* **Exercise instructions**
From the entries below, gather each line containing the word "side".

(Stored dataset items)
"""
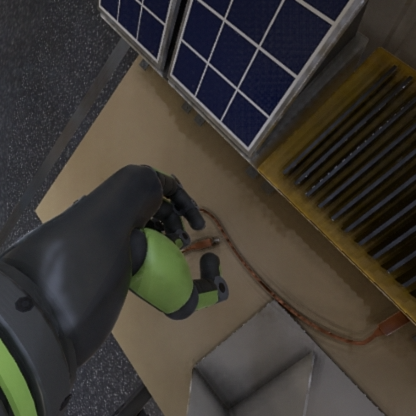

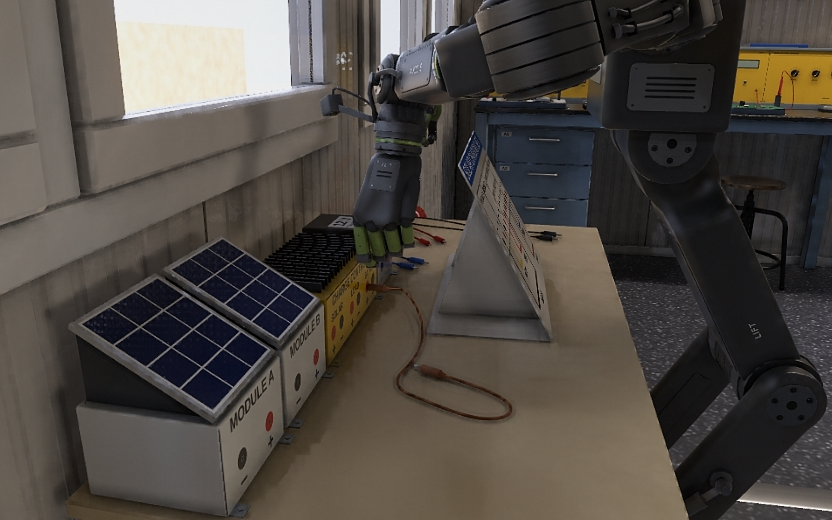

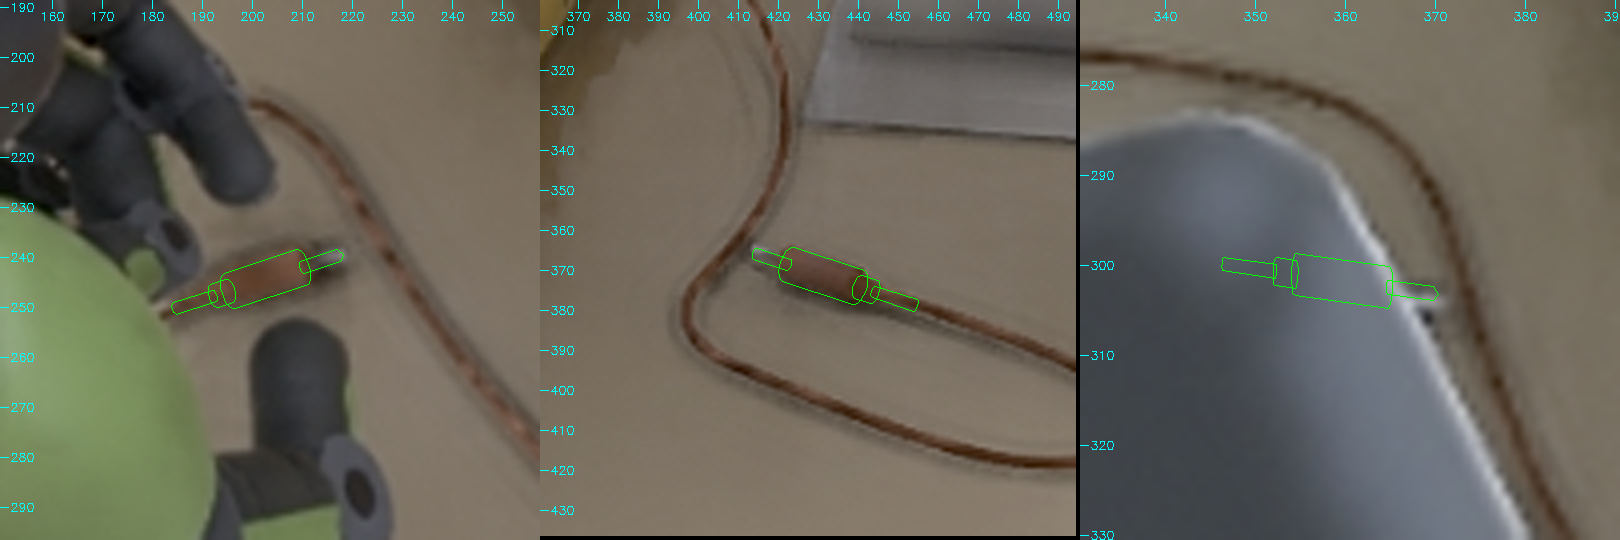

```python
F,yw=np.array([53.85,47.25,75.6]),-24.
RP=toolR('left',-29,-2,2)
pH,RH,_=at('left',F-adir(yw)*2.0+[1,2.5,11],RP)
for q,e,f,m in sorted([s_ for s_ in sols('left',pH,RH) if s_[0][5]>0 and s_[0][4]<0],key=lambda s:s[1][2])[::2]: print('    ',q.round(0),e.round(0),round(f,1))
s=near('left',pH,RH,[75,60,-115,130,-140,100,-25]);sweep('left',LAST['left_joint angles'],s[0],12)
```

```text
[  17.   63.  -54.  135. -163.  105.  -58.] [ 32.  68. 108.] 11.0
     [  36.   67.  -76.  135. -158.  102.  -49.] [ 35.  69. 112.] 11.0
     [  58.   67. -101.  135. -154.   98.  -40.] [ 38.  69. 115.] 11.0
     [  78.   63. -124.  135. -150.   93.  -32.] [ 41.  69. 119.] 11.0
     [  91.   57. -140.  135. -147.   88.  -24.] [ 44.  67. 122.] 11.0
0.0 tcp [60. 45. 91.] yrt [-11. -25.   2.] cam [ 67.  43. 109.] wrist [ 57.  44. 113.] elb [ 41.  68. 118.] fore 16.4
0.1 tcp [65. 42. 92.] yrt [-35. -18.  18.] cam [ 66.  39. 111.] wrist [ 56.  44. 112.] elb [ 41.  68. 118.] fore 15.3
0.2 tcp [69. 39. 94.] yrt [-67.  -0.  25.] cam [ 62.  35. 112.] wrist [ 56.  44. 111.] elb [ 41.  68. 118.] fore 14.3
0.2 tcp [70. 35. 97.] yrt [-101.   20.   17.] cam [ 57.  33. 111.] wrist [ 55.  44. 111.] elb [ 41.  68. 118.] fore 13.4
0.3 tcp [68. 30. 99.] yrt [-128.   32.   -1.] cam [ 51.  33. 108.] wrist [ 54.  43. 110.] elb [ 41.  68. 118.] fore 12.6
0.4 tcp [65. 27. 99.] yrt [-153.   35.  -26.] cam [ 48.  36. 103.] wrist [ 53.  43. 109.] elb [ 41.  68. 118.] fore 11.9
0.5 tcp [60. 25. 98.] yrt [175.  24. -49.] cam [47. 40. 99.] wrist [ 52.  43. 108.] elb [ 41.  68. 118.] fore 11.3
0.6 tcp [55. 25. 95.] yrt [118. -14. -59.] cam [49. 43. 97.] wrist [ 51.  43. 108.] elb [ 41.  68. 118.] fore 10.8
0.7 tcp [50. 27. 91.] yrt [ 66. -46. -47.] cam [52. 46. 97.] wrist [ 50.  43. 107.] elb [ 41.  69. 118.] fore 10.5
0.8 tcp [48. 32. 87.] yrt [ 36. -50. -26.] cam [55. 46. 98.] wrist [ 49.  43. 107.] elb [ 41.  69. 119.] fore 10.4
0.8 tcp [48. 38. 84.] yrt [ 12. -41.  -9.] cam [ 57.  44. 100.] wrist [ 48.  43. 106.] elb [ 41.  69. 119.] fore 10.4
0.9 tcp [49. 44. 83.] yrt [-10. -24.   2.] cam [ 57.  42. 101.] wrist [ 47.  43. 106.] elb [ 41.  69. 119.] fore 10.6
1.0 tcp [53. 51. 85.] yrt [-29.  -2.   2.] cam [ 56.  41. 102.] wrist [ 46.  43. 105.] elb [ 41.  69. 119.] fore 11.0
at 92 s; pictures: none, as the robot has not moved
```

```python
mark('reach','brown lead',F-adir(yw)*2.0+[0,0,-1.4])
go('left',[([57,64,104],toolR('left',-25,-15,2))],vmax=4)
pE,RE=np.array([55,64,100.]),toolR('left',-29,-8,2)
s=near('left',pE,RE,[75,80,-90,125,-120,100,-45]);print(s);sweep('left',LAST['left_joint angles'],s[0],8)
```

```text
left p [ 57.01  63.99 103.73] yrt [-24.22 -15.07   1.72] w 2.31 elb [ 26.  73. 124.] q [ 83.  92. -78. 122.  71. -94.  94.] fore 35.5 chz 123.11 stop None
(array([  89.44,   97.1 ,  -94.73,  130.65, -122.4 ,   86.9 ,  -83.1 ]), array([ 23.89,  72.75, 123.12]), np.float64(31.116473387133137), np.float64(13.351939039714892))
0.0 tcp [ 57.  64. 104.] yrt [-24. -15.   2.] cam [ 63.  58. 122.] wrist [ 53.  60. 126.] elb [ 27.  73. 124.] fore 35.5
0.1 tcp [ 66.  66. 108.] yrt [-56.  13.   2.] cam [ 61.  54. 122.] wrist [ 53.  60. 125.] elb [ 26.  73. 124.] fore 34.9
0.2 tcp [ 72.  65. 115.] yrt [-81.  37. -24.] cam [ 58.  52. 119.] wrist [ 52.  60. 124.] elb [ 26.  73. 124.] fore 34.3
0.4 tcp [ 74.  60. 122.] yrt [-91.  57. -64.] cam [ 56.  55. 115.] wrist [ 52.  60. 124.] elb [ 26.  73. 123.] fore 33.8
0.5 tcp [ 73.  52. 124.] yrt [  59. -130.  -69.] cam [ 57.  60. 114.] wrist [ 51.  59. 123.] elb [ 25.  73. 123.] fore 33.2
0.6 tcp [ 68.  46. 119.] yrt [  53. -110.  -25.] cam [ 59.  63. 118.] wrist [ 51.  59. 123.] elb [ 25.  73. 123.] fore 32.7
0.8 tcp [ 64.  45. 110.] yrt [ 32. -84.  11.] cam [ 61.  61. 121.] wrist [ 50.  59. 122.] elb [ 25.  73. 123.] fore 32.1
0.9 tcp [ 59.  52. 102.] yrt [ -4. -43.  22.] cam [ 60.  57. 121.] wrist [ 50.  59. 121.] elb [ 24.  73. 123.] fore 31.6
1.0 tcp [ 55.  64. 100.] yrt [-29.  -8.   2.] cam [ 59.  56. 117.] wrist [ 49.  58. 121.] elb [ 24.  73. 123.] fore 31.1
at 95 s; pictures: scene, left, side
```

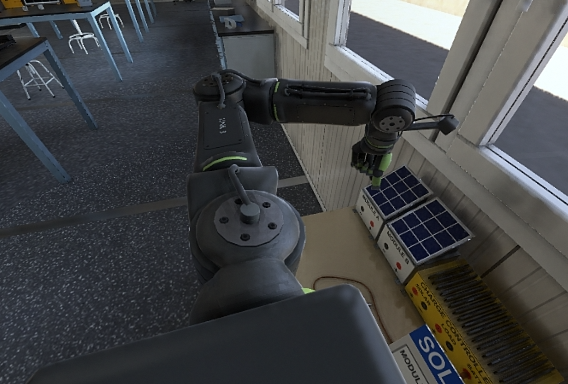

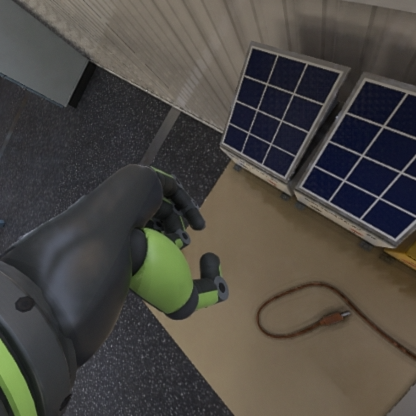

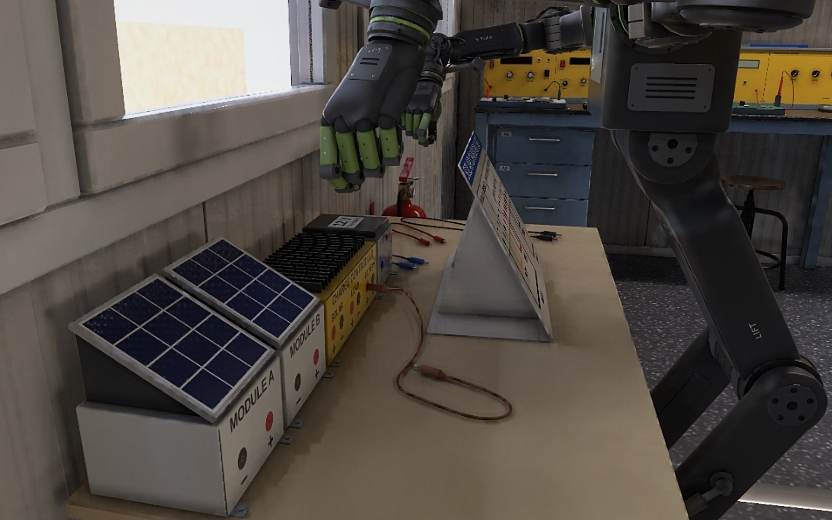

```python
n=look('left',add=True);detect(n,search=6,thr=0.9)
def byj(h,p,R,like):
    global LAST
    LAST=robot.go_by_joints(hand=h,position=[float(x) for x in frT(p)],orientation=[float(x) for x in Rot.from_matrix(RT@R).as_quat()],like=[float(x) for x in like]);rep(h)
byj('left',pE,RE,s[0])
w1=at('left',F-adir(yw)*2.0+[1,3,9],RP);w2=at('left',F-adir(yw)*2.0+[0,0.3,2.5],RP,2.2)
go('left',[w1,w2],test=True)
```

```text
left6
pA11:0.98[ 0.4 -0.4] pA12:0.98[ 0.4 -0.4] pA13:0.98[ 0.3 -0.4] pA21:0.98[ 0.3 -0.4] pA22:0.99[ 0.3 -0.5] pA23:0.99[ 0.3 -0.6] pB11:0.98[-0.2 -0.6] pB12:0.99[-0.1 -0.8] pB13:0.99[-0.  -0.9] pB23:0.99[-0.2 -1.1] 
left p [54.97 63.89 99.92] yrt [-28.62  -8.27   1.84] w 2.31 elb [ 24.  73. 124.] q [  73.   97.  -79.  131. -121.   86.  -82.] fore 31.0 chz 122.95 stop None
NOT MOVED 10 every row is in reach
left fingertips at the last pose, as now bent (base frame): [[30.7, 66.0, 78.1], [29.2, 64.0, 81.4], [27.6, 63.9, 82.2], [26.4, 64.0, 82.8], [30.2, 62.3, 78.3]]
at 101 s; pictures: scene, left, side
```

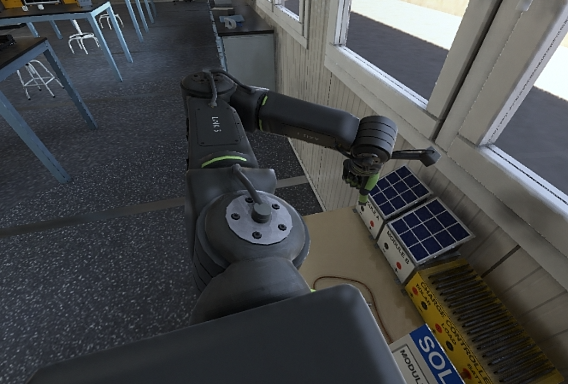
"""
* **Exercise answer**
at 95 s; pictures: scene, left, side
at 101 s; pictures: scene, left, side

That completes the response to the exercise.